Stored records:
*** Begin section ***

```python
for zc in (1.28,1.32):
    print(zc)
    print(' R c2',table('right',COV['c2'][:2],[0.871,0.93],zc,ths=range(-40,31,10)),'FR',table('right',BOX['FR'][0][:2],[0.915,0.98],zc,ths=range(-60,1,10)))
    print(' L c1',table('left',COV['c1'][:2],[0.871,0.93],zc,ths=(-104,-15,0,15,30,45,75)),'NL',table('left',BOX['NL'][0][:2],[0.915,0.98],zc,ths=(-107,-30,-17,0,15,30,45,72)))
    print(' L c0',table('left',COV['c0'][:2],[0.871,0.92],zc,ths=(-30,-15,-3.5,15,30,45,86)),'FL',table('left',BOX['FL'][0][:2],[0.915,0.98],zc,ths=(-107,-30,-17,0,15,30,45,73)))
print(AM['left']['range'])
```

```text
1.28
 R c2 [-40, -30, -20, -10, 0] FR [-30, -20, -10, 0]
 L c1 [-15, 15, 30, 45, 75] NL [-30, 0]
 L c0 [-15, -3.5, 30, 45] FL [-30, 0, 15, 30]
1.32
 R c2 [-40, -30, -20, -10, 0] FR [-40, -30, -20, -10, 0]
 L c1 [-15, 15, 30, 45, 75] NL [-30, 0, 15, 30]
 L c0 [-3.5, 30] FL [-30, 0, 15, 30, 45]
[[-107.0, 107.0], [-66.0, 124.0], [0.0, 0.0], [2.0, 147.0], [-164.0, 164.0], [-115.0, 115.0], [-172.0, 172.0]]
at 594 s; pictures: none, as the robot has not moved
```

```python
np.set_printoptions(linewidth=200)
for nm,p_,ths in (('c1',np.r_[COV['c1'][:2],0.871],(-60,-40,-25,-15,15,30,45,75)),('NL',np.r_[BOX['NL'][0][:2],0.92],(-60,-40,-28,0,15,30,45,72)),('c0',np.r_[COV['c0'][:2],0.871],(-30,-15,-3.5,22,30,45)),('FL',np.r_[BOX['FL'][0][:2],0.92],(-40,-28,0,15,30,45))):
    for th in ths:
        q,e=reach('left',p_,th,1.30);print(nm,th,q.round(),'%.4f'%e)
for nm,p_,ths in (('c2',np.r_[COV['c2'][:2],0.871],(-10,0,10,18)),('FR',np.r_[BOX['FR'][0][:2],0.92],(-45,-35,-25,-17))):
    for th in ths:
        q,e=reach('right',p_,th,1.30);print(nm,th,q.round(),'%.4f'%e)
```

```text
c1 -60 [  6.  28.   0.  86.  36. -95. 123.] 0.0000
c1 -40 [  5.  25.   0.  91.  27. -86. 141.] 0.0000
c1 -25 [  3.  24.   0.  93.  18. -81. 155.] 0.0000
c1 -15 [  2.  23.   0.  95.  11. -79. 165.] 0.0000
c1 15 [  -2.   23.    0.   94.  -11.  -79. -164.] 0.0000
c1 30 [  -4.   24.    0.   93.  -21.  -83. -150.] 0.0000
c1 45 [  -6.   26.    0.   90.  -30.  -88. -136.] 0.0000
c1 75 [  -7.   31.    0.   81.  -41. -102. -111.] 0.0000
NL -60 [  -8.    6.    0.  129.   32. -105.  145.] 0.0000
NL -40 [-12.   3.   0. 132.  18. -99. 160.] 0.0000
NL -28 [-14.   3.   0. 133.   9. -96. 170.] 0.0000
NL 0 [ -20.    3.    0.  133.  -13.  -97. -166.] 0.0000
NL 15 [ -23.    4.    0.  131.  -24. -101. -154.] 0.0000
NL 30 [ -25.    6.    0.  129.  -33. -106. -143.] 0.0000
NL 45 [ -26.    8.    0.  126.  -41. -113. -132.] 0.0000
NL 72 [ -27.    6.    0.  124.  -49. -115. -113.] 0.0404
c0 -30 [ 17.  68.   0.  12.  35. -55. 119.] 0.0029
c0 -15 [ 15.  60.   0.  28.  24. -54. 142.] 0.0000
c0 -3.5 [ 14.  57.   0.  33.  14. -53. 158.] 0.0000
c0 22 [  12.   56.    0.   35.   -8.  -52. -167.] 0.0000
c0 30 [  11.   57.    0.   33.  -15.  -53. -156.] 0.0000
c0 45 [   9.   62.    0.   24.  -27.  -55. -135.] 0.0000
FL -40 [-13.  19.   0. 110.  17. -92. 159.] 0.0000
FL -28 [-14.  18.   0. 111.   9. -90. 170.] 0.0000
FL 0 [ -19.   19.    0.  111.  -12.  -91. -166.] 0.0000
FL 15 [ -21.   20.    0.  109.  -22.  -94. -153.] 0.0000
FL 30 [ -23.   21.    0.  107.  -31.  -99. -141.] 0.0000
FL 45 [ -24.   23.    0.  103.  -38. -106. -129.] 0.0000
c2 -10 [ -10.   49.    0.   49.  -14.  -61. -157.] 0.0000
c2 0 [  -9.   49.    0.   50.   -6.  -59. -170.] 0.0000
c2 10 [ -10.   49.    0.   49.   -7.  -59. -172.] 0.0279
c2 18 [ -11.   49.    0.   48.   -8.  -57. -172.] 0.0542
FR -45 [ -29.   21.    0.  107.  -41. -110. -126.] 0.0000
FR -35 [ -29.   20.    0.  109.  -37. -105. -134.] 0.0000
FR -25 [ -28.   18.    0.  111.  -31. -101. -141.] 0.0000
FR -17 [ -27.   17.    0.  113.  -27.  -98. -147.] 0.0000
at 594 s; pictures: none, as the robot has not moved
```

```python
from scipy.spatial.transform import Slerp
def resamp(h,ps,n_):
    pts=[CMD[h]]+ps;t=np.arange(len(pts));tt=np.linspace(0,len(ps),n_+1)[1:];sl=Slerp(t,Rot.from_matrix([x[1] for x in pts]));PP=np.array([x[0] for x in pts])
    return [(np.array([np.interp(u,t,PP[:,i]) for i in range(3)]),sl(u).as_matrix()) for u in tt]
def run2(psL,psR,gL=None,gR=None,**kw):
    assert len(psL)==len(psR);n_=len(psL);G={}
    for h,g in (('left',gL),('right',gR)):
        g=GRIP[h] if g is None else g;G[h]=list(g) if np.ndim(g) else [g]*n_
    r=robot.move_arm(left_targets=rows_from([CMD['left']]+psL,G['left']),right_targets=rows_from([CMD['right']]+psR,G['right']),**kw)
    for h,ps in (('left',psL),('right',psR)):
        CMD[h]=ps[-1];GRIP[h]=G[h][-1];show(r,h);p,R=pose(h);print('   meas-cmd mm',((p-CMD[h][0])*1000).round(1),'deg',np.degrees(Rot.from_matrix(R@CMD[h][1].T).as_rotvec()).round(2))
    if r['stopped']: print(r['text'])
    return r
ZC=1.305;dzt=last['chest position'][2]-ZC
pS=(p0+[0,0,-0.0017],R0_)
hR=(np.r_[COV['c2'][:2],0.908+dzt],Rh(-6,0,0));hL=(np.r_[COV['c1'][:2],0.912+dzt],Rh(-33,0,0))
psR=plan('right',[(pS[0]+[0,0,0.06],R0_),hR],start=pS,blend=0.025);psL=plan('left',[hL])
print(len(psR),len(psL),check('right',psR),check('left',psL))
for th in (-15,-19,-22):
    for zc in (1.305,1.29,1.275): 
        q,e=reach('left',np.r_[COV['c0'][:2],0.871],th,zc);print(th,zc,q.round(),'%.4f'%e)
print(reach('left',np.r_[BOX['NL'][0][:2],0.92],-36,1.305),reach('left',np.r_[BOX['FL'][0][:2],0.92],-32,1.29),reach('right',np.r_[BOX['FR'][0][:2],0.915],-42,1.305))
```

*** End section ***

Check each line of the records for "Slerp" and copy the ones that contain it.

from scipy.spatial.transform import Slerp
    pts=[CMD[h]]+ps;t=np.arange(len(pts));tt=np.linspace(0,len(ps),n_+1)[1:];sl=Slerp(t,Rot.from_matrix([x[1] for x in pts]));PP=np.array([x[0] for x in pts])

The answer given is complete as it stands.